6 de agosto de 2014

El viejo carpintero y la joven de ojos tristes (II)


¡Hola, aprendices!
Hoy retomo el relato de “El viejo carpintero y la joven de ojos tristes”:

-El viejo carpintero y la joven de ojos tristes II-

Recordó en ese momento el día en que conoció a Eva. Se sentía ahogado y acorralado en el pueblo, presionado por su familia, perdido. ¿Realmente quería trabajar en el taller de su padre? Desde niño le habían enseñado los secretos de la carpintería, y en realidad le encantaba, pero, como a todo joven de veinte años, la perspectiva de tener toda su vida ya organizada le agobiaba. ¿En eso consistiría su vida? El mismo pueblo, el mismo oficio, la misma gente... ¿Y la aventura, y la libertad, la belleza, el amor? Decidió ir a la isla para despejar su mente, y allí la conoció.
Paseaba cabizbajo entre los matorrales del terreno isleño cuando escuchó aproximarse los pasos de un extraño. Al levantar la cabeza encontró los ojos marrones de una sirena. La joven le dijo “hola”, y con eso bastó. Charlaron durante horas —y podrían haberlo hecho durante semanas—: qué haces aquí solo, de dónde eres, por qué te agobia el pensar que vas a ser carpintero... La voz de Eva fluía, cautivaba y atrapaba a Martín, que en un par de horas se había abierto a una desconocida como nunca antes lo había hecho.
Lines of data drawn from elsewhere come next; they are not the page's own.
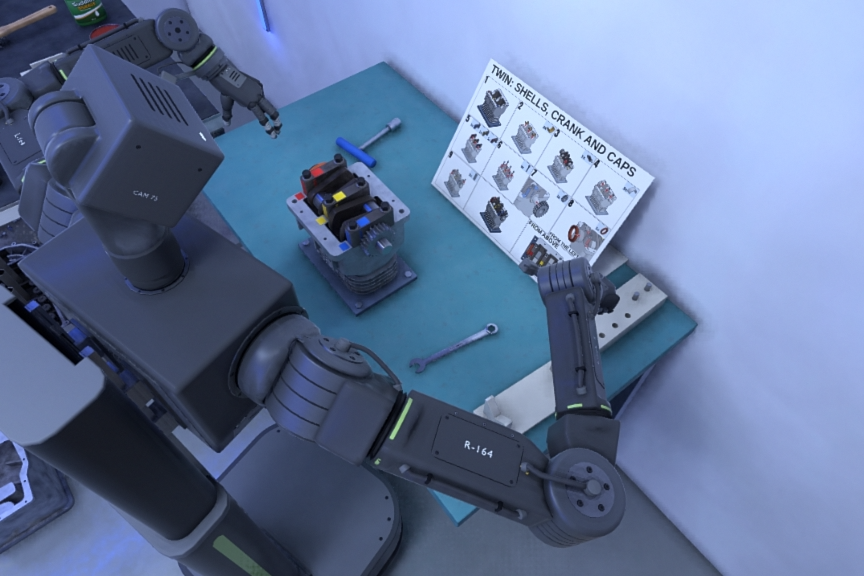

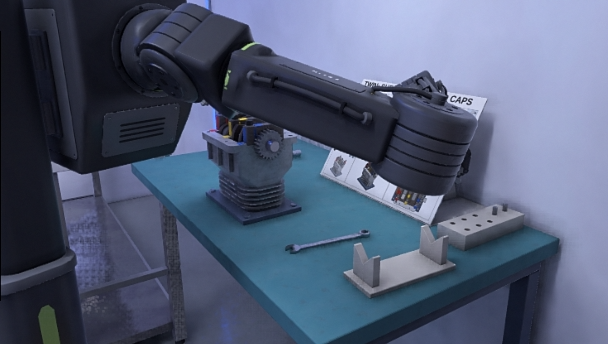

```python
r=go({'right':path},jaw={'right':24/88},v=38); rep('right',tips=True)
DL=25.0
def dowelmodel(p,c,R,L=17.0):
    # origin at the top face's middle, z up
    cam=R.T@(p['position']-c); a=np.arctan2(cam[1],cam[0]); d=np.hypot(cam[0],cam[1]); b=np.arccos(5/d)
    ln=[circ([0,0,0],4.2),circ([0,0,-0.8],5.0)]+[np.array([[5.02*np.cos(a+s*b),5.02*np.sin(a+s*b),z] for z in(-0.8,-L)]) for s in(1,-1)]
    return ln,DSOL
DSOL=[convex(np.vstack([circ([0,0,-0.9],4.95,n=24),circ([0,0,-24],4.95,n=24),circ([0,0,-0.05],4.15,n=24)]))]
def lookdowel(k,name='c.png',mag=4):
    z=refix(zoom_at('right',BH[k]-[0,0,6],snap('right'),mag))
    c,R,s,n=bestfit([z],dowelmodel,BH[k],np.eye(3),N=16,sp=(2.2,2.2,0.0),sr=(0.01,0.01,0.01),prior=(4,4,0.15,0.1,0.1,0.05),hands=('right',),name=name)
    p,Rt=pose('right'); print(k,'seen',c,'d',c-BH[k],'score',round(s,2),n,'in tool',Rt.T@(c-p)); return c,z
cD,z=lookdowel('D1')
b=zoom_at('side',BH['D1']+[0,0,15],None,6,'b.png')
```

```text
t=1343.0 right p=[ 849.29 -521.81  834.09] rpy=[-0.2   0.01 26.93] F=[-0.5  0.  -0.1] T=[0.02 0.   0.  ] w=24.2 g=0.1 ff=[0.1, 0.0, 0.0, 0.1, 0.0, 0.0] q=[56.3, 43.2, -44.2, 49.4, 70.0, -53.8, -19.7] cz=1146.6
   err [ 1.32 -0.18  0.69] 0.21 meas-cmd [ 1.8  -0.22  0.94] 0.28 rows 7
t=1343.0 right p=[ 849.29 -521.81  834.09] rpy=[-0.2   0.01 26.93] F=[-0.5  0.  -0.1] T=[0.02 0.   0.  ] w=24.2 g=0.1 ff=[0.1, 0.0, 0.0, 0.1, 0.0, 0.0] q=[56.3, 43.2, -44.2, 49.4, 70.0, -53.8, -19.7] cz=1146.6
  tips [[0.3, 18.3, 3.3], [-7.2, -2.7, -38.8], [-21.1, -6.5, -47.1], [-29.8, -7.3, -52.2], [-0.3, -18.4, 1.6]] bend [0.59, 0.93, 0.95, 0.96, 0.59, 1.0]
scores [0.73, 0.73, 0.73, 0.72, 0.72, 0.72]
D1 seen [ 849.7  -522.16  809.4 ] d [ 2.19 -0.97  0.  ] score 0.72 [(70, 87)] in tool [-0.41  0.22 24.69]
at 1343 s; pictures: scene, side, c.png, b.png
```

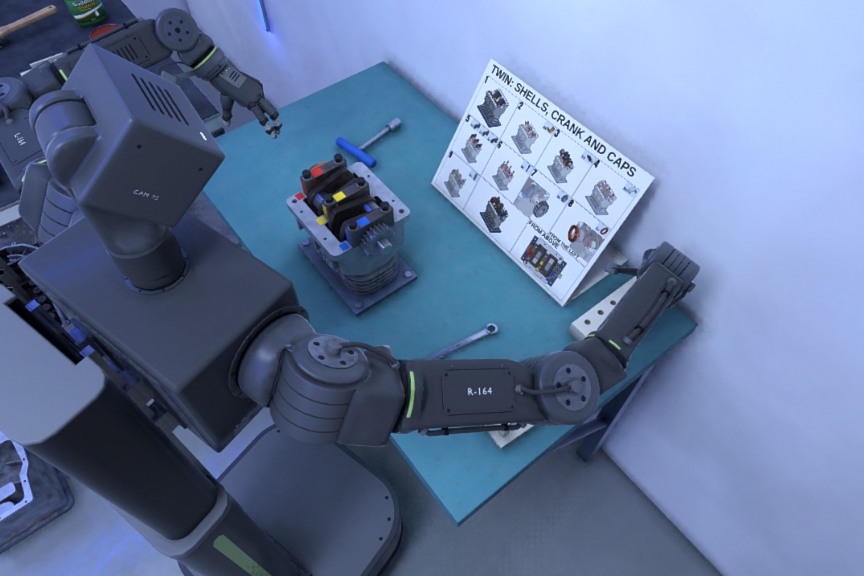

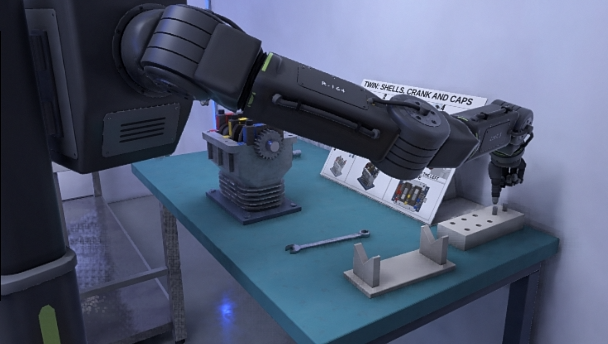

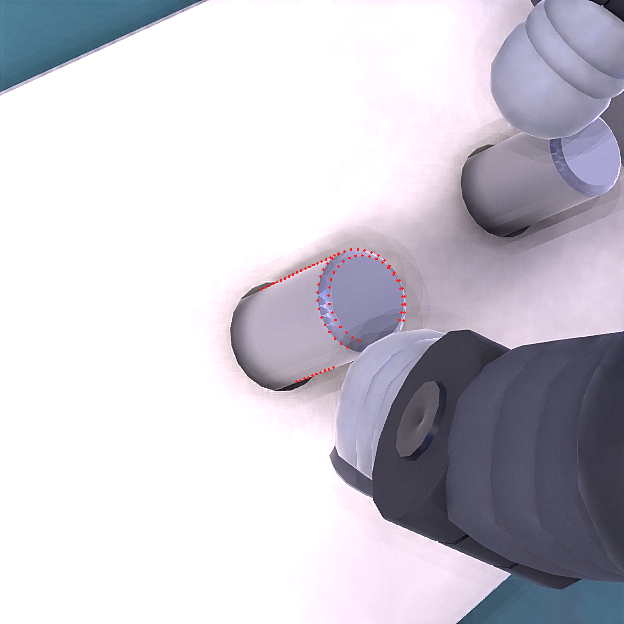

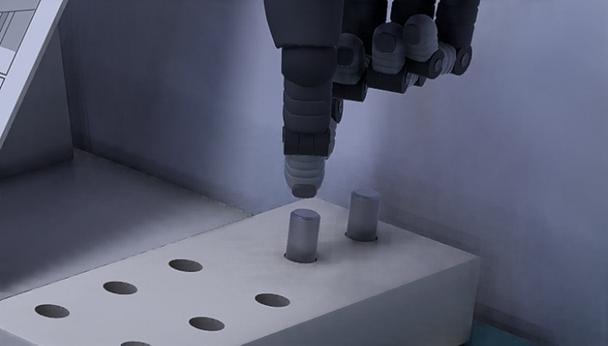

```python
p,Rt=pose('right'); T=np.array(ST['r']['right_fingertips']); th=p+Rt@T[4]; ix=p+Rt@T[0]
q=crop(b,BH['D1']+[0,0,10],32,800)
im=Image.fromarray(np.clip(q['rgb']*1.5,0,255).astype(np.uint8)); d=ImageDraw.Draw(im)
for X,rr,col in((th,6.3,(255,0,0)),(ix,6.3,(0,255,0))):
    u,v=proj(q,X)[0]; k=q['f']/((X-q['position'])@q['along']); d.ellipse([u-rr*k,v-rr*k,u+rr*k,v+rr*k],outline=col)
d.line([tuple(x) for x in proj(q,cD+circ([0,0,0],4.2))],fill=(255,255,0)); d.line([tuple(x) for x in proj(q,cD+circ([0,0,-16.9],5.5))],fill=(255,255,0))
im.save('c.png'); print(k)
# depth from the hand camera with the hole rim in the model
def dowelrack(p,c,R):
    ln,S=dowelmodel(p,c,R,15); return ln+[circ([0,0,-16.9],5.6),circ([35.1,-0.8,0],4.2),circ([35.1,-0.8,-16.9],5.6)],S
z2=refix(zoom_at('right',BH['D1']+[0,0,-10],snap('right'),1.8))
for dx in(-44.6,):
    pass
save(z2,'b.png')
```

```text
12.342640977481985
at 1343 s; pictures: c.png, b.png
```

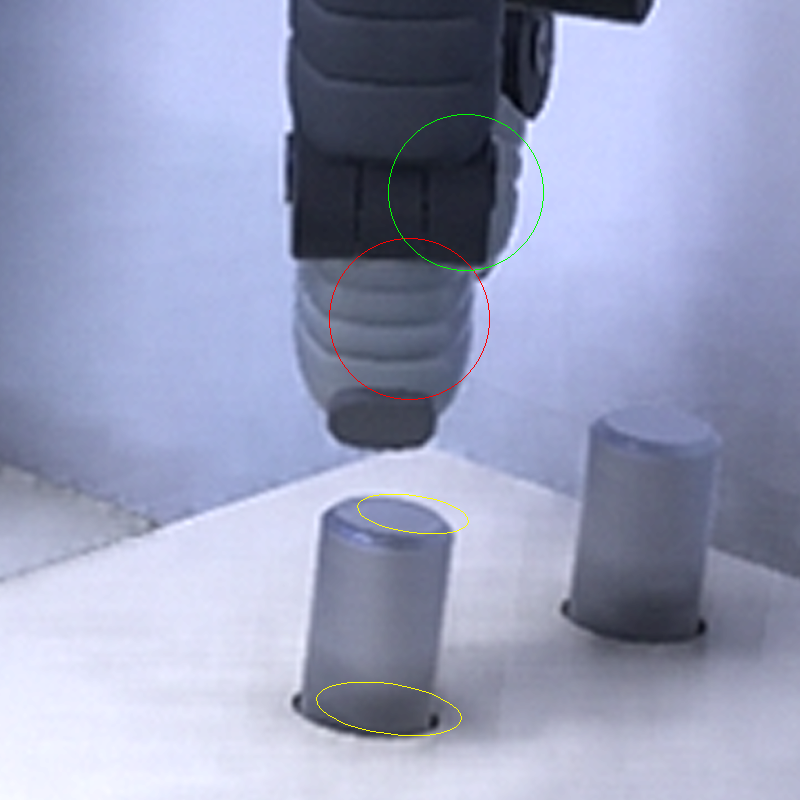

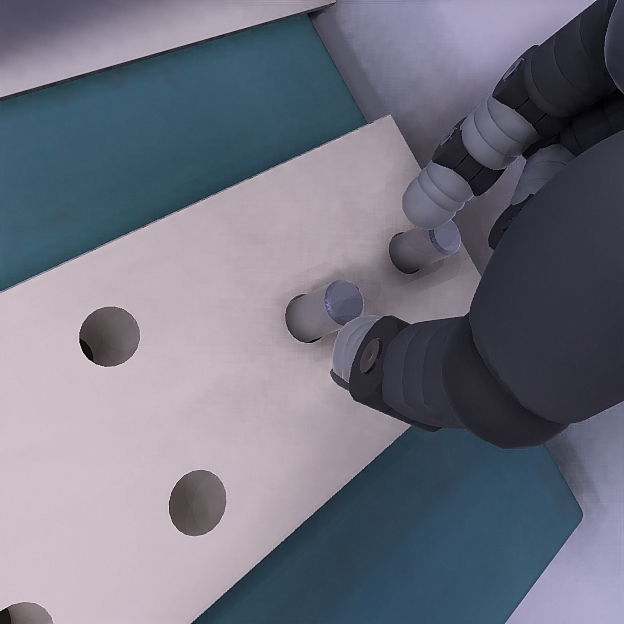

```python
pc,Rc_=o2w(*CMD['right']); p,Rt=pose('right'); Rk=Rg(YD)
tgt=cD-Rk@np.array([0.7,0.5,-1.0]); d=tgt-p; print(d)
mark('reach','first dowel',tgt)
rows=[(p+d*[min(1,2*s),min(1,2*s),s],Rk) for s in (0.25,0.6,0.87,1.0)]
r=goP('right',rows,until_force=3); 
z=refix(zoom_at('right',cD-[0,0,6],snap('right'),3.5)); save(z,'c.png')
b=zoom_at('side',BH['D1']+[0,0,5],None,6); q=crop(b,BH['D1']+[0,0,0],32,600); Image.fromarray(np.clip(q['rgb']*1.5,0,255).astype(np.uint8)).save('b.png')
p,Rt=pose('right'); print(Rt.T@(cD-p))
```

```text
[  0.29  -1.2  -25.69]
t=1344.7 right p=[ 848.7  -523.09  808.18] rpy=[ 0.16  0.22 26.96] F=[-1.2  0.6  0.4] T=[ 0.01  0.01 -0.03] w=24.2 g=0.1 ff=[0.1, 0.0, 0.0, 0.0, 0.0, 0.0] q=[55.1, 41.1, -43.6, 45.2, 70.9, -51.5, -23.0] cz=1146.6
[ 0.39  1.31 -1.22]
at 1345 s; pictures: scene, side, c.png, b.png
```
De repente la joven se agachó y, señalando uno de los matorrales, dijo:
—¿Habías visto esta planta antes, cuando caminabas solo? Es mi flor favorita. La llaman escarcha, por las gotitas de agua. Lo que más me gusta de ella es que es tan pequeña y discreta que desde lejos casi nadie repara en ella, pero cuando te acercas es tan bonita... Hay que saber mirar bien para encontrarla; no basta solo con ver.
Efectivamente, mientras se inclinaba sobre la planta Martín no vio más que un matorral, pero conforme se acercaba empezó a distinguir las tonalidades purpúreas estivales de las hojas, los delicados capullos, alguna de las flores y, sobre todo, lo que hacía de esta una obra maestra de la Naturaleza: las pequeñas gotas de agua condensada que reposan sobre la pared vegetal. ¿Cómo no la había visto antes? Al levantar la vista para devolverle la sonrisa a su peculiar acompañante supo mirarla y descubrir los destellos amarillos que irradiaban sus ojos, su luminosa sonrisa y esas ojeras que a ella le parecían tan pronunciadas y que a él le parecían simplemente perfectas. En ese momento Martín entregó su corazón a la sirena que unos años más tarde se convertiría en su esposa, amada, y en la que encontraría más aventura, libertad, belleza y amor de lo que jamás hubiera podido soñar.